Был интересен семинарский студенческий фольклор. Студенты всегда неуверенно чувствуют себя перед экзаменами. Состояние предэкзаменационной лихорадки было нашим привычным болезненным синдромом. Мы делились друг с другом всевозможными способами, как из этого состояния выходить. Некоторые говорили: «Вот есть старые профессора, они же жители Сергиева Посада, их родители похоронены тут неподалеку» – и даже указывали, где именно. Чтобы сдать экзамен, они шли на могилу родителей и начинали усердно молиться. Просили их присниться своему сыну и дать ему строгие указания милостиво принимать экзамен у конкретного студента.
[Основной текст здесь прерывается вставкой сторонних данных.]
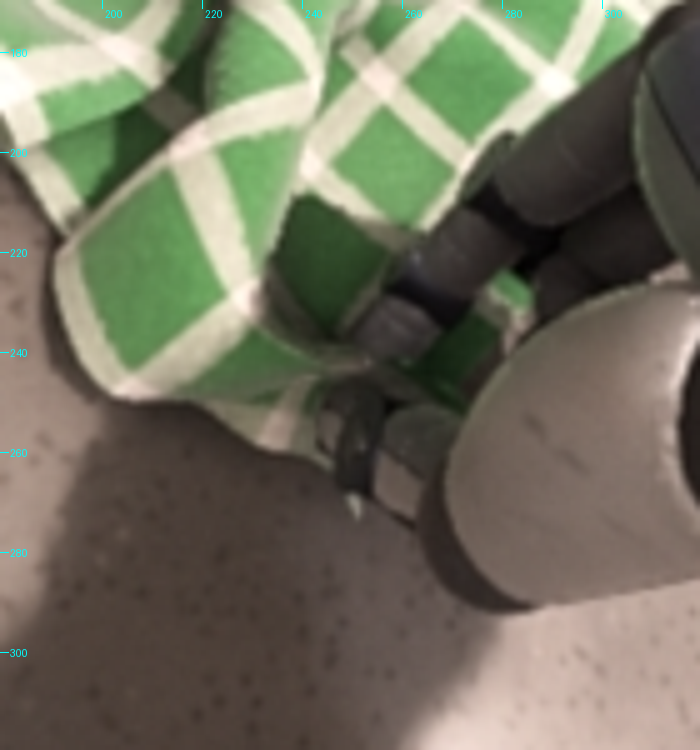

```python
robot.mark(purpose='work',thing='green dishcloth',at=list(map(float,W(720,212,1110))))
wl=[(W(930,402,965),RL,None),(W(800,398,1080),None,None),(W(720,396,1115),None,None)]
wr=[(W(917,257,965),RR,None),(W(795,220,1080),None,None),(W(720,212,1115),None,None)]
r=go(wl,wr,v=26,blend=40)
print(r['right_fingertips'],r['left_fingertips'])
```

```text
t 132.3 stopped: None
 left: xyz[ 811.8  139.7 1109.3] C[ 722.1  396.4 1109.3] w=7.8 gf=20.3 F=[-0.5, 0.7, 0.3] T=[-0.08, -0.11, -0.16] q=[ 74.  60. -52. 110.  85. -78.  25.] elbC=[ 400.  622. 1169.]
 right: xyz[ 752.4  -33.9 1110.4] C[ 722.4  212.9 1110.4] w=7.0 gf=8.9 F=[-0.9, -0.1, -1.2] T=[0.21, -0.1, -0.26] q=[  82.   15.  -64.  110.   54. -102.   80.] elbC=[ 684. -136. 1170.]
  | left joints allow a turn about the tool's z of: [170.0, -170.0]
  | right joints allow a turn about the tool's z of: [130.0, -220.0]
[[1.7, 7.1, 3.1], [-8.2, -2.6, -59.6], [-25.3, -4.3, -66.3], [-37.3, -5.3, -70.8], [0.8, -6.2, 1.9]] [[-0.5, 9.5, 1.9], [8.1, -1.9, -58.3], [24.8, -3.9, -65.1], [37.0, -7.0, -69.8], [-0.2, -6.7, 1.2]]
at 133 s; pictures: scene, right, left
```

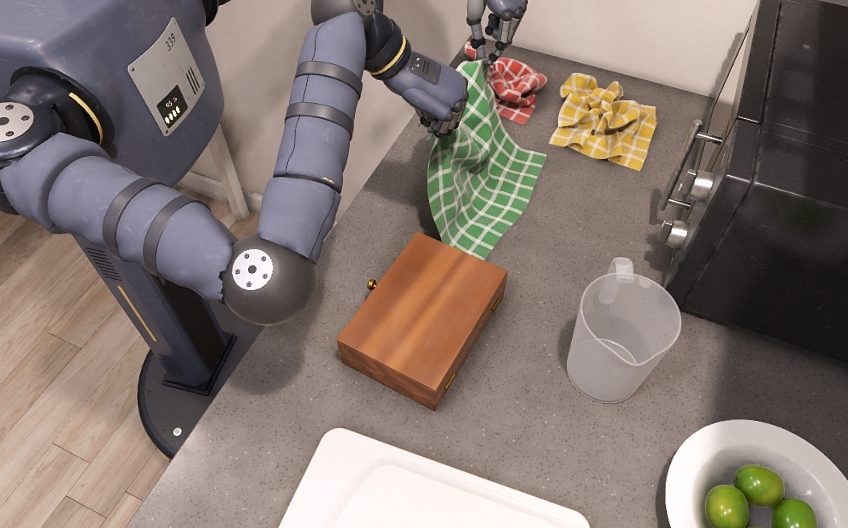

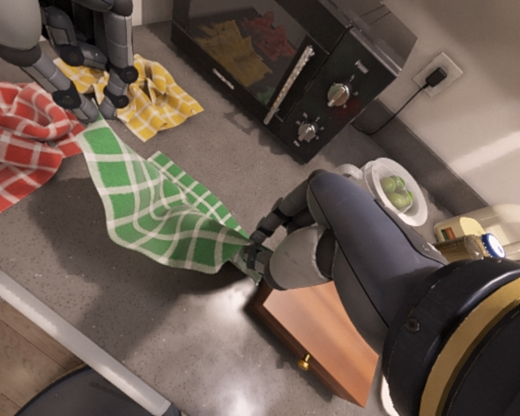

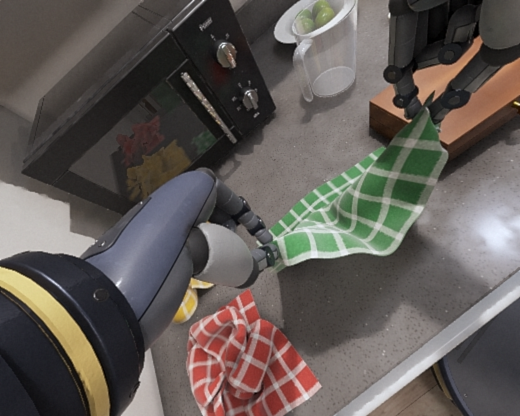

Многие уверяли, что этот метод очень хорошо срабатывает, они его всегда использовали. Семинария в этом отношении не слишком отличается от других учебных заведений. В студенческой жизни встречалось много всего веселого и живого.

Время учебы в Лавре – особый слой моей жизни, напряженный духовно, напряженный интеллектуально, окрашенный очень богатой палитрой общения и гарантированно христианский. В краткие периоды пребывания в Лавре у нас не было никаких сомнений относительно благочестия и правильности жизни, которую мы там вели. Достаточно было, как говорится, плыть по течению в том духе, который витал в Лавре. Этот дух сам по себе нас формировал, оказывал на нас доброе и благоприятное действие, вел в том направлении, которое было для нас нужно и спасительно. С того времени прошло уже довольно много лет, но полученные впечатления не угасают и не теряют своей привлекательности. Наоборот, с годами пережитое кажется все более важным и значительным. Теперь, когда я порой бываю в столице, я всегда стараюсь посетить Сергиев Посад, поклониться святыням Троице-Сергиевой Лавры и вновь ощутить ее замечательную духовную атмосферу.